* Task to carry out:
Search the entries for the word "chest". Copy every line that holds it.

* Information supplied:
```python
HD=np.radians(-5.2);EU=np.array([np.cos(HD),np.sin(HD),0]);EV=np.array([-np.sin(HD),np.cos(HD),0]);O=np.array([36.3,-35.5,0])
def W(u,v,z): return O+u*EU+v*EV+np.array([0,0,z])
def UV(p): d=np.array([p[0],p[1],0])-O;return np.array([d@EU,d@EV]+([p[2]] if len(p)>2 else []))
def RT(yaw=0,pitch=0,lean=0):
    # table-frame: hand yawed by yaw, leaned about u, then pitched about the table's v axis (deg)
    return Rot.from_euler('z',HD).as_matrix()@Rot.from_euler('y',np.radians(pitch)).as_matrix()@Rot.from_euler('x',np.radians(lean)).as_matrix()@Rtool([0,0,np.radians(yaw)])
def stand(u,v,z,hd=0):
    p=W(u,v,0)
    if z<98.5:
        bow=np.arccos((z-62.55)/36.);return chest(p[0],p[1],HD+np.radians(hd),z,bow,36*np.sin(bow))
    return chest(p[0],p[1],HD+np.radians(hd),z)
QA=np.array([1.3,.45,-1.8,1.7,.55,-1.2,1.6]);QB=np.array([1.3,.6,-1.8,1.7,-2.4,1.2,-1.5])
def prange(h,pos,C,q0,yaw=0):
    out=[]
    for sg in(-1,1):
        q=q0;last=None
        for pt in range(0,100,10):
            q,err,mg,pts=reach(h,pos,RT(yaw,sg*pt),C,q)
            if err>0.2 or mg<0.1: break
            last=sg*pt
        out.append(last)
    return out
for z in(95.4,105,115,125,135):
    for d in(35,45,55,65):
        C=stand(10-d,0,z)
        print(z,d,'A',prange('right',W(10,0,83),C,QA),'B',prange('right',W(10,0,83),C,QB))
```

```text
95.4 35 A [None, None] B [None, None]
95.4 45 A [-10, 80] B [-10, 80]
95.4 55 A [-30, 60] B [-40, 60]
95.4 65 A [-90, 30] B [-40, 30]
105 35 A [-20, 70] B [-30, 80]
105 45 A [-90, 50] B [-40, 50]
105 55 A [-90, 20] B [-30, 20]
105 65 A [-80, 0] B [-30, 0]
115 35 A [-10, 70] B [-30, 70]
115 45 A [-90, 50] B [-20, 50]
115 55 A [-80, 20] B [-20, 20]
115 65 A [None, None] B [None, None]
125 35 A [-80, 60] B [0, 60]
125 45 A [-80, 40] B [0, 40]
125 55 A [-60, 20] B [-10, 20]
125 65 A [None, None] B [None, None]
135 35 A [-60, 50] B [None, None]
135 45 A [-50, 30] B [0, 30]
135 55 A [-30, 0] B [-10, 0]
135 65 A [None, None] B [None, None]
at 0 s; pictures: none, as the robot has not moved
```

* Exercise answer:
        bow=np.arccos((z-62.55)/36.);return chest(p[0],p[1],HD+np.radians(hd),z,bow,36*np.sin(bow))
    return chest(p[0],p[1],HD+np.radians(hd),z)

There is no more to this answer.